All three counts of deprivation of rights under the color of law were handed down in a November 2021 indictment. U.S. Assistant Attorney General Kristen Clarke, who heads the federal Department of Justice Civil Rights Division, called Ware a “high-ranking corrections official [who] had a duty to ensure that the civil rights of pretrial detainees in his custody were not violated.”
“The defendant abused his power and authority by ordering subordinate [guards] to violate the constitutional rights of several pretrial detainees,” she said. See: United States v. Ware, USDC (W.D. Okla.), Case No. 5:21-cr-00323.
The jail’s compliance officer, Stephanie Wright, blew the whistle on Ware’s abuse. When she was fired, Wright filed suit in the same court against her former employer, alleging a violation of her First Amendment free-speech rights.
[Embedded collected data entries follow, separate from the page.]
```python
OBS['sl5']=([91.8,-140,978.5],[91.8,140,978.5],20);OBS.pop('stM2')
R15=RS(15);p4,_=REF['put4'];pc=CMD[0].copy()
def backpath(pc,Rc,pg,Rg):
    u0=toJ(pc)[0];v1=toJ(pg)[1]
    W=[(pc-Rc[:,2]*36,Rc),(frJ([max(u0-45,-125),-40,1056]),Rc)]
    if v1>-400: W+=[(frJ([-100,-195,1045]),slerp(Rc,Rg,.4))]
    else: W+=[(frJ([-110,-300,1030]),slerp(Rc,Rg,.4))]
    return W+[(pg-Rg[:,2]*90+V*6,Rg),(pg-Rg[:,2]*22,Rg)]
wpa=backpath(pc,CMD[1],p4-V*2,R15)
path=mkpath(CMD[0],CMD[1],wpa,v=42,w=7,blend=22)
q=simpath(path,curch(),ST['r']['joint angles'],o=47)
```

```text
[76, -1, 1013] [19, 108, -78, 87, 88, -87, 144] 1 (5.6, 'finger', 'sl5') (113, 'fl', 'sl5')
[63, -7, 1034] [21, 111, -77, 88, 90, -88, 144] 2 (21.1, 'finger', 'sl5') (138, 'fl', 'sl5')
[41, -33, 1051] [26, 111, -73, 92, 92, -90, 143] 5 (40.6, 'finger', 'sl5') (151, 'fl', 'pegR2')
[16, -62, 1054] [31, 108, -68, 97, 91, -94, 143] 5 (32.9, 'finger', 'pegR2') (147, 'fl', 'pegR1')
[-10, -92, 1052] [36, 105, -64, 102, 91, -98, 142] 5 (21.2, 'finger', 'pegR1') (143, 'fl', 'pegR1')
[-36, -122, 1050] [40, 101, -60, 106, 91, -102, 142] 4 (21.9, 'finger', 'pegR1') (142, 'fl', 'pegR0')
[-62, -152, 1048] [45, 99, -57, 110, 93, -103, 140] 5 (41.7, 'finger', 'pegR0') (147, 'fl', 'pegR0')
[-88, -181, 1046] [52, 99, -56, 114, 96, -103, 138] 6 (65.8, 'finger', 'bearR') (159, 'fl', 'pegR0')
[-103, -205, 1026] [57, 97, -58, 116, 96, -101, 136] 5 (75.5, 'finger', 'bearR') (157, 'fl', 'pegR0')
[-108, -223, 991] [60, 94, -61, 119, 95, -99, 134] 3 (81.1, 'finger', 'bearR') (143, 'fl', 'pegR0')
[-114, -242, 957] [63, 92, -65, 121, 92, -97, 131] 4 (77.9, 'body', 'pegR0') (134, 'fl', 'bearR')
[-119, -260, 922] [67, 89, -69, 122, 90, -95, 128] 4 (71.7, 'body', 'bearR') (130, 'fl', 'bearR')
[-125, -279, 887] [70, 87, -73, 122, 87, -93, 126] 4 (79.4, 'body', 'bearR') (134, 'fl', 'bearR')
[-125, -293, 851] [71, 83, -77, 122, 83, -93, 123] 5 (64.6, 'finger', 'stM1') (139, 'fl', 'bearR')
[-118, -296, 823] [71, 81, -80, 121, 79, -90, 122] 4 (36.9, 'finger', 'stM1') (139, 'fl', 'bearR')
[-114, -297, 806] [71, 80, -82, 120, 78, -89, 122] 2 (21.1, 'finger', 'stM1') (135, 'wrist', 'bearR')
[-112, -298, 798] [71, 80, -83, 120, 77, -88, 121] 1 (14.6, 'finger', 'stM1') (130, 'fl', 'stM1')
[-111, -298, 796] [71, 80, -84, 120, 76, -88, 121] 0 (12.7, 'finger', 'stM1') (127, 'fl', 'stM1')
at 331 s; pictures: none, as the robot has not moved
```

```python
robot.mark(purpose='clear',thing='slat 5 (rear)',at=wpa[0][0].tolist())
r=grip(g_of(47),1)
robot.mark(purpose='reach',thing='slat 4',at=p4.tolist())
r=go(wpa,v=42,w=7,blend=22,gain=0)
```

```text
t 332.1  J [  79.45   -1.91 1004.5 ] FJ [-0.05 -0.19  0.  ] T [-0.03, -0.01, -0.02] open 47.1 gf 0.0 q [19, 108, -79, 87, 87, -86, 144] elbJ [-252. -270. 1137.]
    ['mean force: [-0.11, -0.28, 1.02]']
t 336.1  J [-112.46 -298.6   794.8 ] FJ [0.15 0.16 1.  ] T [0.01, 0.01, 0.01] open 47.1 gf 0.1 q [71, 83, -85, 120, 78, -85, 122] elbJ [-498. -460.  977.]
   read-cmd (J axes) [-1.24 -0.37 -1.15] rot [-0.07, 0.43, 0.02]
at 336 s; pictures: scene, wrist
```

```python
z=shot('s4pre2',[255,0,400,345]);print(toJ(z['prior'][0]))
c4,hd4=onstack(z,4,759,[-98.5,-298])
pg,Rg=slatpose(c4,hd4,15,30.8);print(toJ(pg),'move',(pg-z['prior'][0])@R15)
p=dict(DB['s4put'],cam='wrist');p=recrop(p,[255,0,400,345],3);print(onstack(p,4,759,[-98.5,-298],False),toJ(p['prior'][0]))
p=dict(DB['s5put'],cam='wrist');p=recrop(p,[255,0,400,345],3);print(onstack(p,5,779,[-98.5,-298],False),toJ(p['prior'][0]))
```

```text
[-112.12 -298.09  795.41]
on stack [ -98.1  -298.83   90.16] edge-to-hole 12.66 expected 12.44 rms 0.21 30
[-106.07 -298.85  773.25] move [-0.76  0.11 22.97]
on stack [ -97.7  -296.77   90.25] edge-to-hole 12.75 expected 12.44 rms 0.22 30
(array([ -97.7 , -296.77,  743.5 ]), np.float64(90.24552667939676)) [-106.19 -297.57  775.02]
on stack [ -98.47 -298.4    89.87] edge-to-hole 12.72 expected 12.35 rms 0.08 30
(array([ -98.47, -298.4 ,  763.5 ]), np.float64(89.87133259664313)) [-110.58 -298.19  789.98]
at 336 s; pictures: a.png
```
The district court, however, said it must take “a broad view when examining whether speech was pursuant to official duties.” Since Wright was at work and doing her job when she made her report to the State Bureau of Investigation, hers was not constitutionally protected speech. So Defendants were granted summary judgment on January 21, 2021. See: Wright v. Kay Cty. Justice Facilities Auth., 2021 U.S. Dist. LEXIS 11199 (W.D. Okla.).
Wright filed an appeal that same day with the U.S. Court of Appeals for the Tenth Circuit, which heard arguments in November 2021. A final decision is still pending, and PLN will update developments as they are available. See: Wright v. Kay Cty. Justice Facilities, USCA (10th Cir.), Case No. 21-6009.